Umweltwirkung der Heizungen sehr unterschiedlich

Große Unterschiede gebe es dagegen bei der Umweltwirkung, so Heizungstester Schick. In erster Linie hänge das davon ab, wieviel Erneuerbare Energien in die Wärmeerzeugung eingebunden würden, sei es Wärmekollektoren für warmes Wasser und Heizung oder Photovoltaik für den Strom für beispielsweise eine Wärmepumpe. Fast klimaneutral ist auch eine Holzpellet-Heizung.

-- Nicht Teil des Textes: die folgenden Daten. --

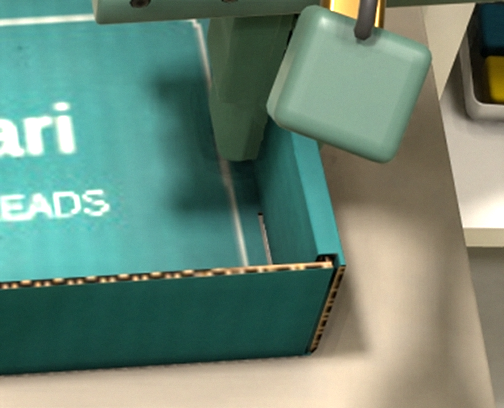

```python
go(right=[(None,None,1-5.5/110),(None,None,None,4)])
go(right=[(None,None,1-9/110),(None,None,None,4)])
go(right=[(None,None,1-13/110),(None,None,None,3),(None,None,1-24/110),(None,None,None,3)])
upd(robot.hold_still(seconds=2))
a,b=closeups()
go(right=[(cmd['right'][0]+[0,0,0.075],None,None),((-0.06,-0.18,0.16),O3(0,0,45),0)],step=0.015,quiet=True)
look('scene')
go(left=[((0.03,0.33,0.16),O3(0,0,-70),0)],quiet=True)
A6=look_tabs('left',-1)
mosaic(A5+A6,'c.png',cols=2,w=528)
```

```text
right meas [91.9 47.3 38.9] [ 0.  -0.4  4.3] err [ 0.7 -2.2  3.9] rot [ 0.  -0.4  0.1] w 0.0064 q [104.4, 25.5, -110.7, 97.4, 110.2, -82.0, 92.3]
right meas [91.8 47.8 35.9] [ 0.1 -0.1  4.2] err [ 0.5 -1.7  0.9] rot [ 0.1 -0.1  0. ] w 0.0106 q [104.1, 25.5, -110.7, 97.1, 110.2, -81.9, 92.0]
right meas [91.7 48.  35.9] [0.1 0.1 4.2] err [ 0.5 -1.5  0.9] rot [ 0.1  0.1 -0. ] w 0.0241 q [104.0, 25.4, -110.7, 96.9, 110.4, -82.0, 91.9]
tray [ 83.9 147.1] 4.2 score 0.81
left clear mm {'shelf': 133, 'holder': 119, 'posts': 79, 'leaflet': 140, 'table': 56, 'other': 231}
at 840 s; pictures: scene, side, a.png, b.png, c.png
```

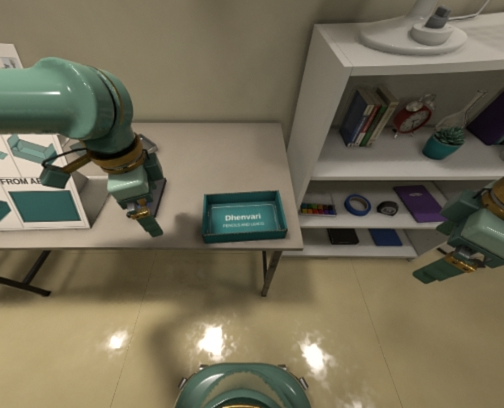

Anteil Erneuerbare Energie ist Voraussetzung für Förderung

Das Nutzen von Erneuerbaren Energien ist dabei auch die Grundvoraussetzung für Fördergelder, sagt Henri Lukas, der sich bei der Deutschen Energieagentur damit beschäftigt. Egal, ob die alte Ölheizung ersetzt wird oder ein anderes Heizsystem. Bis zu 60 Prozent der Kosten könnten dann von einem Förderprogramm übernommen werden.

Energieberatung wichtiger Einstieg in die Überlegungen

Genauso wie Peter Schick von der Stiftung Warentest empfiehlt Lukas den Einsatz eines Energieberaters. Der könne fachgerecht prüfen und aufzeigen, ob zusätzliche Wärmedämmung sinnvoll ist, welcher Heizungstyp zum Haus passt und ob es dafür Förderung gibt. Das in der Regel geförderte Honorar amortisiere sich schnell, wenn am Ende das richtige System für Wärme sorge. "Das Bundesamt für Wirtschaft und Ausfuhrkontrolle fördert diese unabhängige Energieberatung mit 80 Prozent des Beratungshonorars."

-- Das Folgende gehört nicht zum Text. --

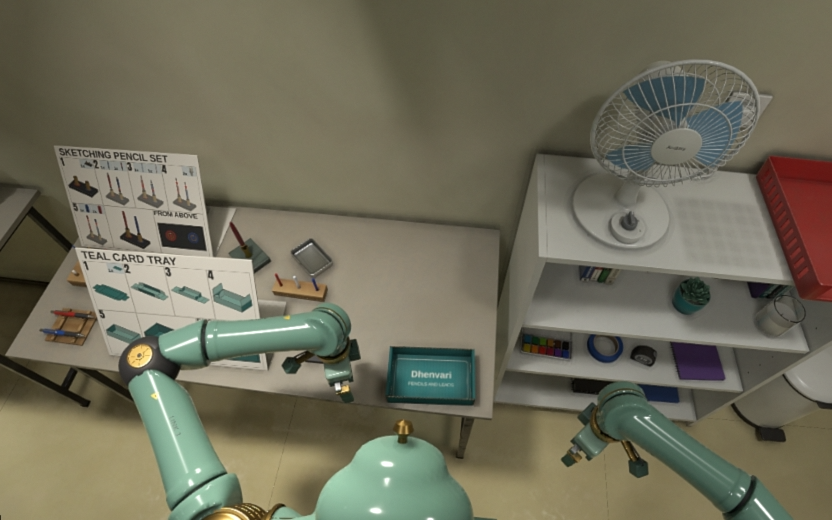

In einer solchen Beratung werde zusammen mit dem Bauherrn ein Sanierungsfahrplan erstellt. Damit bekomme der Bauherr einen Überblick darüber, welche Maßnahmen er umsetzen sollte, um auf möglichst niedrige Energiekosten und einen möglichst wirtschaftlichen Weg dorthin zu kommen.

Werden die Maßnahmen aus dem Sanierungsfahrplan umgesetzt, kann es später zusätzliche fünf Prozent Förderung geben. Energieberater wüssten dabei nicht nur über die Programme von KfW und dem Bundesamt für Wirtschaft und Ausfuhrkontrolle, kurz Bafa, Bescheid. Sie kennen auch die regionalen und lokalen Möglichkeiten für eine finanzielle Unterstützung beim Heizungstausch. Derzeit werden energetische Sanierungen und neue Heizungen teils üppig unterstützt.